The caller sounds like the artificial voice of a robot — and it is. These calls are placed through a machine: an “auto dialer” or “robo caller.”

What you may not realize is that those robots and auto dialers are illegal, and you have legal recourse if they harass you repeatedly. The Supreme Court decided that consumers can litigate against telemarketing companies in the federal court system.

Marcus Mims of Ft. Lauderlade, Fla., filed a lawsuit in federal district court against a company called Arrow Financial Services, complaining that the company had called him repeatedly, harassing him about student loan payments and leaving him prerecorded messages. Mims argued that Arrow “willfully or knowingly” violated the 1991 Telephone Consumer Protection Act (TCPA) by using an auto dialing system and prerecorded or artificial voice. After the lower courts threw out the case for lack of jurisdiction, Mims took his case to the Supreme Court.

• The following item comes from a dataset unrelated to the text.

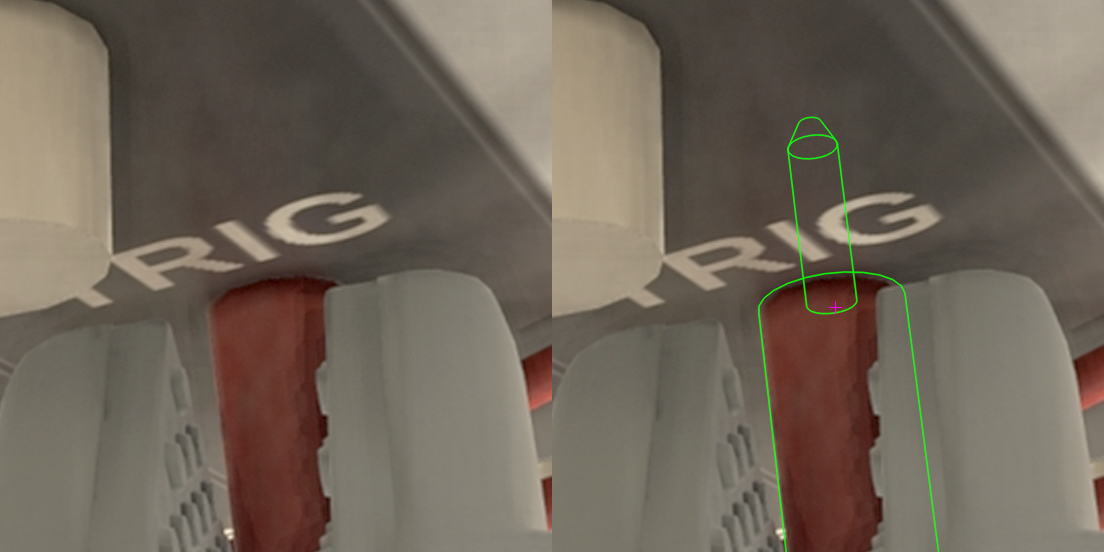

The case has far-reaching implications both for consumers and telemarketing companies, prompting the National Consumer Law Center and National Association of Consumer Advocates to file briefs as “amicus curiae,” meaning “friends of the court,” while the Association of Credit and Collection Professionals (ACA) International and the National Federation of Independent Business Small Business Legal Center filed amicus briefs on the side of Arrow.

The Supreme Court unanimously agreed that suits under the TCPA could be tried in the federal system, since nothing in the act’s language specifically precludes the federal courts from trying the cases.

Mims will refile his case in federal district court, seeking an injunction and damages.

Don’t Call Around Here No More

Under TCPA, telemarketers aren’t allowed to use automated dialing or prerecorded voice to call you without your permission. If they do, you can file a lawsuit. Damages are $500 per violation.

The tricky part, though, is tracking them down. Matthew P. McCue, a Massachusetts lawyer specializing in consumer law, says consumers who want to take telemarketers to court need to put their law enforcement hat on.

Matthew P. McCue

If you’re getting a robocall to your cell phone, it’s actionable,” he says. Debt collectors can use robocalls to your house, but the law’s strict when it comes to calling cell phones. “Home security, mortgages, cruises, travel, credit relief, taxes, credit counseling – it’s illegal.”

“One of the things the industry does is, they anticipate 99 percent of the people who get the calls won’t want the calls, and give as little information as possible. And they’ll ‘spoof’ the caller ID, so the people behind the call are very difficult to identify. So you have to figure out who the caller is, by pressing 1 (when they prompt you to). And you basically ask questions to find out who’s behind it. Unfortunately you have to feign interest in the product to investigate an illegal call,” he says. “I have some clients who have a special credit card for these purposes.”

His clients will pay the deposit on whatever the “special offer” is, to create a financial paper trail. If the process sounds tricky now, it gets tougher, McCue says.

“The telemarketer will ‘lawyer up’ with the biggest firm in town. [In one instance] the defense raised First Amendment issues and jurisdictional issues. They used every legal trick in the book to avoid liability,” he says.

McCue paints a colorful picture of a subculture, a world of telemarketer versus consumer, and he says the battles get very serious. For instance, in 2011 the debt collection industry tried to pressure Congress to amend the TCPA to allow debt collection companies to call consumers any time, day or night. Fortunately, their lobby was met with fierce opposition, and ultimately failed.

If you want to know whether a company is breaking the law, here are the basic telemarketing rules:

  • They can’t call your house before 8 am or after 9 pm.
  • They can’t use prerecorded voices or automatic dialing to call your cell phone or any phone that results in a charge, including places like health care facilities or an elderly person’s room.
  • Non-profits can use recorded voices to call your home number. Other companies can use recorded voice or auto-dialing if you’ve given prior consent.
  • No one can call you if you’ve put your number on the National Do Not Call list.

(A more comprehensive guide to the rules can be found on the FCC website.)

The number of suits being filed against telemarketers is on the uptick, as Mims refiles his case seeking damages. Consumers who’ve gone over the rules and determined that they’re being harassed can look for a lawyer specializing in consumer law. For a small claim, you can follow our guide to small claims, found here. You can also file a complaint with the Federal Trade Commission, which keeps a database and goes after companies with the most complaints.